By the term pottery we mean exclusively fired clay vases. Clay modelling (wet argillaceous soil) occupied man at least from the Upper Palaeolithic (large quantities of unfired clay at Theopetra Cave-Thessaly). His efforts over many years to retain the shape of the vessels he had been manufacturing from clay are linked to improved skills in pyrotechnology (firing at the correct temperature) and were finally gratified during the Neolithic Period, initially in the Near East (beginning of the 7th millenium BC) and subsequently in the Aegean area (end of the 7th millenium BC).

During the early phases of the Neolithic, vessels of leather, wood, stone, straw, but also unfired clay were used, for this reason these phases are characterized by the term Aceramic or Pre-Pottery Neolithic. Traces of these unfired vases are scarce.

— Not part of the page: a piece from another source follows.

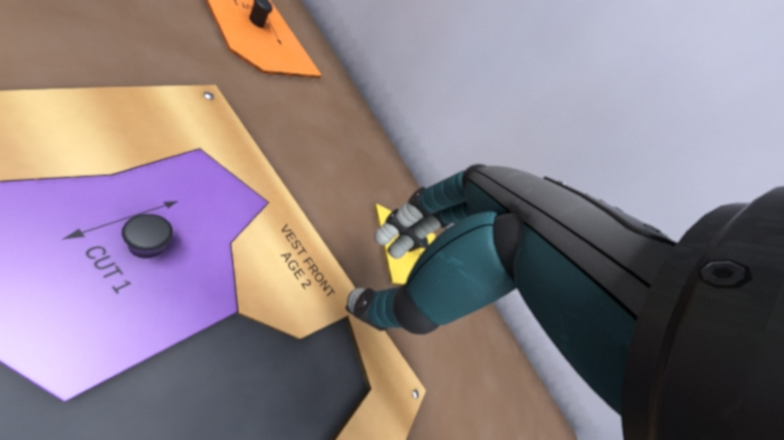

The first admirable specimens of hand-made pottery date to the Early Neolithic, and were monochrome or burnished, with incised, impressed but also painted decoration. The best examples though of painted decoration originate from the Middle Neolithic Period. A great variety of pottery wares, monochrome (gray, black) and painted (e.g. black colour on a red burnished background) has been observed in particular in Thessaly during the Late Neolithic. These styles characterized various periods of this long period and require, for a more thorough study, their division into longer (Late Neolithic É and Late Neolithic ÉÉ) and shorter phases (e.g. Tsangli-Larisa, Classical Dimini). In pottery production of the Final Neolithic the skills passed down from previous periods.

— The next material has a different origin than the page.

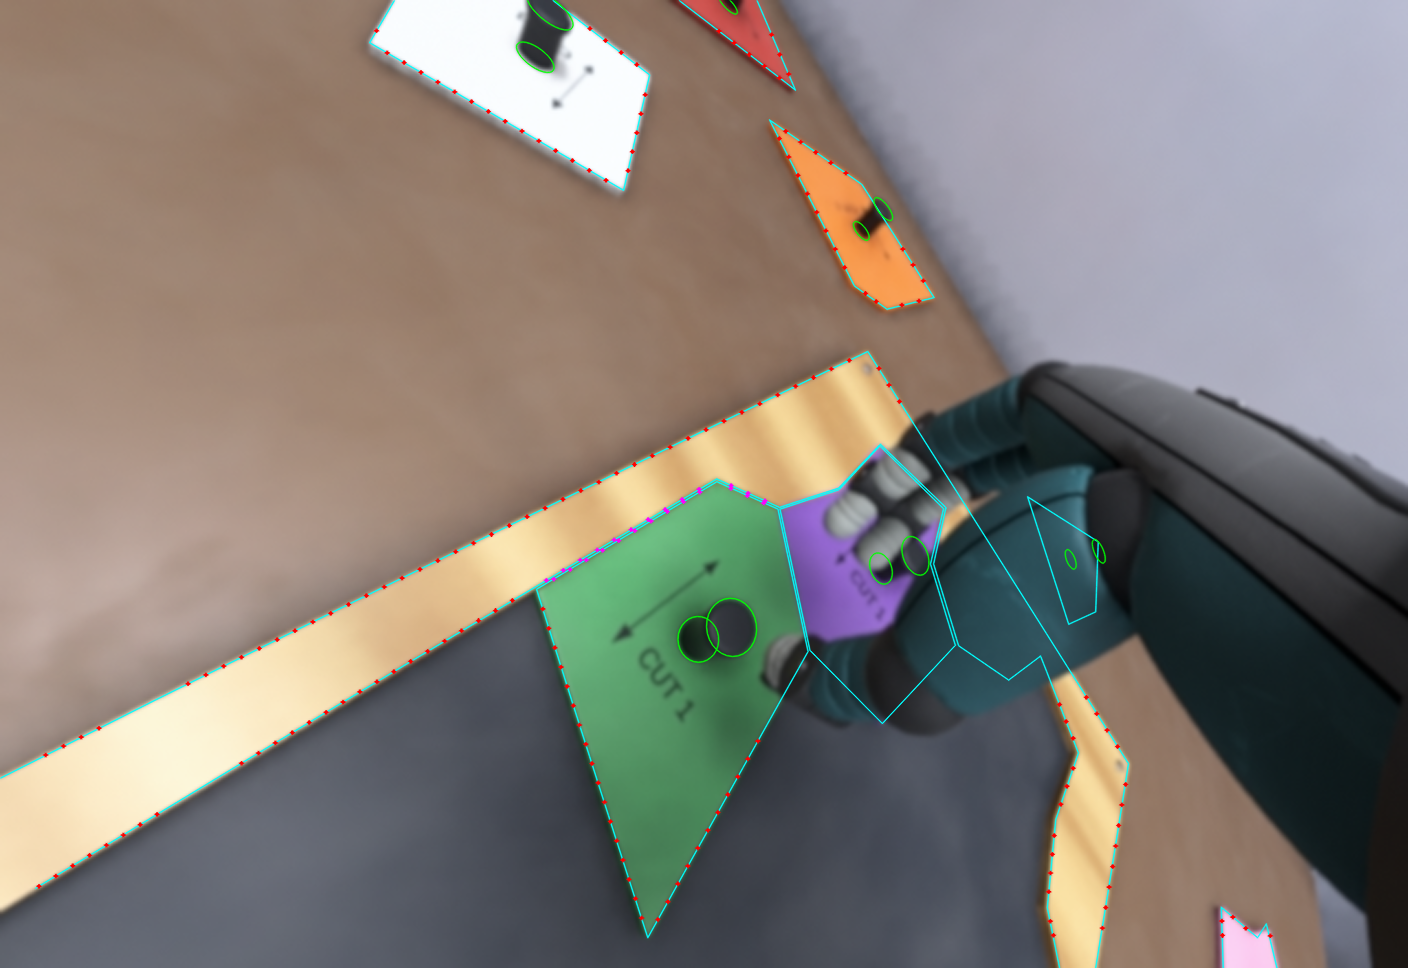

Pottery art is a complex and time-consuming process that presupposes a knowledge of all its stages: choice of suitable clay, removal of impurities (manually or by sieving) and clay preparation with or without tempering, modelling of the vase, drying, decorating the surface and firing at a temperature up to 850-900o C. It was produced locally, as is evident from the pottery workshop at Sesklo and the ceramic kiln at Dimini in Volos. The manufacture of pottery was used for the preparation (cooking vessels), the consumption (plates-bowls, spoons, cups) and the storage (jars) of food. From the Middle Neolithic certain types of painted pottery are found only in some households (e.g. Sesklo) or constitute exchangeable products.

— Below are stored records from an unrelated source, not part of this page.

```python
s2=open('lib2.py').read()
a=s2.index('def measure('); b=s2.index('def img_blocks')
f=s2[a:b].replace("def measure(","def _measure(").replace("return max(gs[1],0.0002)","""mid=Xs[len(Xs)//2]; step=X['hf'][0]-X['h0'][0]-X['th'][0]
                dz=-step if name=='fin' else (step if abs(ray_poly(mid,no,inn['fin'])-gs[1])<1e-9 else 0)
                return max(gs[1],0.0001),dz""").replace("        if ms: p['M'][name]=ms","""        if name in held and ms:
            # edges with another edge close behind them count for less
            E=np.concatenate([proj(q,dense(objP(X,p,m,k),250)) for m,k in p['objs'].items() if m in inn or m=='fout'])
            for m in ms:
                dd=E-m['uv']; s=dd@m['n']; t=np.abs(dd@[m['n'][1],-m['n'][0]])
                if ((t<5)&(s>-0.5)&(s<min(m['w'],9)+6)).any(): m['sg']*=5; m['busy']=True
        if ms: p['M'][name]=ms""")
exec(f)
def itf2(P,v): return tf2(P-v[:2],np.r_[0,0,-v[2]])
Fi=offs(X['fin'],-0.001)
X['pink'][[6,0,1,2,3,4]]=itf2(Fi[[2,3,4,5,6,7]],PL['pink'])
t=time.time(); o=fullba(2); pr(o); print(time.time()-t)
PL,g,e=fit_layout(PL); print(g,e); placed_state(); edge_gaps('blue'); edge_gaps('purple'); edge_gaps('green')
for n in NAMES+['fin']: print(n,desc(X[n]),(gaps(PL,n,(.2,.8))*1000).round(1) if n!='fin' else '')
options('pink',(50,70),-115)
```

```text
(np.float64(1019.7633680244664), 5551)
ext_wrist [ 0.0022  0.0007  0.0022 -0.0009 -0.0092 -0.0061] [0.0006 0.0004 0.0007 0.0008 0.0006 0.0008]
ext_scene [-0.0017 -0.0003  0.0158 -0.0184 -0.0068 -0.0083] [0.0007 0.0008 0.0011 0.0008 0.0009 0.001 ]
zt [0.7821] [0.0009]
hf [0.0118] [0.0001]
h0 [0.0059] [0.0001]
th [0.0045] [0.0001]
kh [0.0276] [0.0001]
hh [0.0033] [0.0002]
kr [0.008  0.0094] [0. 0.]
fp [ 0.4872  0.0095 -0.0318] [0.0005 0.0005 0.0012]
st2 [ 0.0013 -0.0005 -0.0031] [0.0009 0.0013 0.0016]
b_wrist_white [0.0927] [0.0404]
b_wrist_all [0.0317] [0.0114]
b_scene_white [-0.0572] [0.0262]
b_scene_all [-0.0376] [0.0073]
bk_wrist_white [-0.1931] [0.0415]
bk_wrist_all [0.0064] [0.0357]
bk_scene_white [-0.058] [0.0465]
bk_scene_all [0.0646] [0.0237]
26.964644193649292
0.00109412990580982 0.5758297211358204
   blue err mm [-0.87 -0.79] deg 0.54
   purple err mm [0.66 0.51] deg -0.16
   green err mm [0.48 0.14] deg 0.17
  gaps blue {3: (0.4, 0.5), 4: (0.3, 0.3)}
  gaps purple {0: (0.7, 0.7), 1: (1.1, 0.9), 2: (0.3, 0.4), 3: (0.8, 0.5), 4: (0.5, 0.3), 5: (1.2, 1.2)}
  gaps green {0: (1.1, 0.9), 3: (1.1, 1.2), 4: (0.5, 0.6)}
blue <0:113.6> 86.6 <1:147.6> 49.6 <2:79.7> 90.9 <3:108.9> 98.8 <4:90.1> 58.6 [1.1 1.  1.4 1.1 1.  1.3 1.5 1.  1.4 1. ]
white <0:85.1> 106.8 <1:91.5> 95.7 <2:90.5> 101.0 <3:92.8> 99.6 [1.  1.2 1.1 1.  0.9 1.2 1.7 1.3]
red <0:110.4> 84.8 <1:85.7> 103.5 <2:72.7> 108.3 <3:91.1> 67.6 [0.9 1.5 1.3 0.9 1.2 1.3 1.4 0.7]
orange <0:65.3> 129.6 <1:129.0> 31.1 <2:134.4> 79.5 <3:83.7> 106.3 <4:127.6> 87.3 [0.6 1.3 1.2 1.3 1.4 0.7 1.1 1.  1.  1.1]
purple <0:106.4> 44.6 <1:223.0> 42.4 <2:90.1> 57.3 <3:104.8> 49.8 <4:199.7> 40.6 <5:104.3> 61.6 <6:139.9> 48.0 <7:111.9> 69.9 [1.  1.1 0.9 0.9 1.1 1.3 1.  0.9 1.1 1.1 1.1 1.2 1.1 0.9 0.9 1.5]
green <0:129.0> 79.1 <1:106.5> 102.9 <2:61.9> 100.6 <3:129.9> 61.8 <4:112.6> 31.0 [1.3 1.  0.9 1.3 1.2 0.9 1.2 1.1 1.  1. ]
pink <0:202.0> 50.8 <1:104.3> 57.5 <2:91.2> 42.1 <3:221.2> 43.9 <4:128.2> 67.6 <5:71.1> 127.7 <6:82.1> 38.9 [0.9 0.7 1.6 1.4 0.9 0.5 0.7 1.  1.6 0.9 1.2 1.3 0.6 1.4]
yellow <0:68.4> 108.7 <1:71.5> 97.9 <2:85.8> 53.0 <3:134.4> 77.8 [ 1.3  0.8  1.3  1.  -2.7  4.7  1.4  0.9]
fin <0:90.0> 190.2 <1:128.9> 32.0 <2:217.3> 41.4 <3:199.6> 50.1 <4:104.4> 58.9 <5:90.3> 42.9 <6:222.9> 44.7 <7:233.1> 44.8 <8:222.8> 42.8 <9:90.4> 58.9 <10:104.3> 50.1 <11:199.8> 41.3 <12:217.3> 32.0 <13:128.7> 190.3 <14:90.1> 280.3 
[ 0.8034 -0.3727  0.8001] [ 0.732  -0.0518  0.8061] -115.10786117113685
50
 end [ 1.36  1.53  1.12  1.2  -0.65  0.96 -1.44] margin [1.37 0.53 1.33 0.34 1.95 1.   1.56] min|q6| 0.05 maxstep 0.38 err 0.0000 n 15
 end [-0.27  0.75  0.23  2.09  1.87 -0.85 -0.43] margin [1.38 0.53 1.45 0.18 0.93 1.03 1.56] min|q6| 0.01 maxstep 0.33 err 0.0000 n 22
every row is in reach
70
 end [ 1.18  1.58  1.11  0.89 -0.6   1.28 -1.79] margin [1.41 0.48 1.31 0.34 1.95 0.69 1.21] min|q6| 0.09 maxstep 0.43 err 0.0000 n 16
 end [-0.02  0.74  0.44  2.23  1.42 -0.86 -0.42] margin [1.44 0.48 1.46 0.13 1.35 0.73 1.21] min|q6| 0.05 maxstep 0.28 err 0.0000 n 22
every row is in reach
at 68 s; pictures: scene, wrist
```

Pottery is an inseparable aspect of Neolithic man's everyday life. It was fragile, for this reason its use was limited. It could break into small pieces (sherds) which could not be used again, for this reason it exclusively represents the period in which it was made and used. On every excavation site it constitutes the most numerous class of finds and is the most reliable marker for the archaeologist of the economic and social characteristics of a particular culture and the intellectual achievements as well.